Pour l'heure, il faut faire remarquer que certains experts qui préconisaient une politique de prêts longs et renouvelables des œuvres, éventuellement sous le contrôle de l’Unesco, estiment que le changement du code du patrimoine pourrait ouvrir une boîte de Pandore parce que des conservateurs en France pourront dénoncer les surenchères idéologiques sur la colonisation.

En Belgique, Guido Gryseels, le directeur général du musée de l’Afrique de Tervuren, l’ancien musée royal de l’Afrique centrale fondé au 19e siècle par Léopold II pour offrir aux Belges une vitrine des « bienfaits » de la présence belge au Congo, au Rwanda et au Burundi, a dit être d’accord à la restitution symbolique d’œuvres d’art. « Je suis favorable à un renforcement des capacités des musées africains, et à une discussion sur des prêts à long terme et des expositions itinérantes. En premier lieu, les musées européens doivent digitaliser leurs inventaires et les mettre à disposition de musées africains », a-t-il déclaré.

Les débats vont actuellement bon train dans les anciennes puissances coloniales.

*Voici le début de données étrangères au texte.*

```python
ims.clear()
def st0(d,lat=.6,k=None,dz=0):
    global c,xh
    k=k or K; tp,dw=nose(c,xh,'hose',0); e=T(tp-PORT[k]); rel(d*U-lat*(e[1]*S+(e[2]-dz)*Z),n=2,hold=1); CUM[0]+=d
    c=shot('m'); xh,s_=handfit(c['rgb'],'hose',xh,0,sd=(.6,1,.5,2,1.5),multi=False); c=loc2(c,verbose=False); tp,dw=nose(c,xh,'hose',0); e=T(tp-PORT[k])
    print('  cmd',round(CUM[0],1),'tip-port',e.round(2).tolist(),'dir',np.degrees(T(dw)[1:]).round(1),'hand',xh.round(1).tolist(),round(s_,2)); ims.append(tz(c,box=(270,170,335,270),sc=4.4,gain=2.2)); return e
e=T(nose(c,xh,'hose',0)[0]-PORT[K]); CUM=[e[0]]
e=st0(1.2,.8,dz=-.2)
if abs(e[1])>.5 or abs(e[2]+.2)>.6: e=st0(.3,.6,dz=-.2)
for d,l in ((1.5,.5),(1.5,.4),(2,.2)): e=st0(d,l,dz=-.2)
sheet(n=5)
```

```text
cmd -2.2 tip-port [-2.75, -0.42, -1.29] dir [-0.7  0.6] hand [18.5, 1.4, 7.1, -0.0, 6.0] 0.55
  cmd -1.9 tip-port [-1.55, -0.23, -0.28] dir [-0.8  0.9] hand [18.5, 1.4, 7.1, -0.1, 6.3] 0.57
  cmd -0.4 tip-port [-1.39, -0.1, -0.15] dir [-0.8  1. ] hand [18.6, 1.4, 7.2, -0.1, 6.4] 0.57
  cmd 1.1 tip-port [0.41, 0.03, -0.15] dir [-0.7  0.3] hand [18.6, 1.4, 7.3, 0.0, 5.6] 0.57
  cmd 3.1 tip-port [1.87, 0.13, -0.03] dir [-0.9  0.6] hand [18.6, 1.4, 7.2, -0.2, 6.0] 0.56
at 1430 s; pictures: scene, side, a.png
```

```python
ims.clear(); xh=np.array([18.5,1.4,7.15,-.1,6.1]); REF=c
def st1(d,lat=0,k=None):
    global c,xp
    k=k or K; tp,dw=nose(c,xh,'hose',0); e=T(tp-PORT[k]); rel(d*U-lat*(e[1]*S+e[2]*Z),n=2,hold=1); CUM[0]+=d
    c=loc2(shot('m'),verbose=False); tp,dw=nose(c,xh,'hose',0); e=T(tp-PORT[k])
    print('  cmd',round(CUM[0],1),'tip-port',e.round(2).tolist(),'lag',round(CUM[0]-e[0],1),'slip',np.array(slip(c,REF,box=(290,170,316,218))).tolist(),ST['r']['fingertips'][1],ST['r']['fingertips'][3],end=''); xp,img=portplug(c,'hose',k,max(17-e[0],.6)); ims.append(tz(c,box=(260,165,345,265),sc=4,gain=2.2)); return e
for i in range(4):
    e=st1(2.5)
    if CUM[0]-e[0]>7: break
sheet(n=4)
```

C’est le cas du Royaume-Uni mais aussi de l’Allemagne, dont l’empire colonial s’est étalé de 1884 à la fin de la Première Guerre mondiale. Berlin réfléchit depuis plusieurs années aux œuvres d’art issues de ses anciennes possessions comme le Cameroun et la Namibie. Au Royaume-Uni où le British Museum détient une importante collection de bronzes du royaume du Bénin pillée par l’armée britannique en 1897, et dont le Nigeria réclame le retour, le musée s’est également dit ouvert à l’idée de les renvoyer dans leur pays d’origine, mais seulement sous forme de prêt. Quant au leader de l’opposition travailliste, Jeremy Corbyn, il a promis de rendre les œuvres d’art volées à leurs pays d’origine s’il devenait Premier ministre.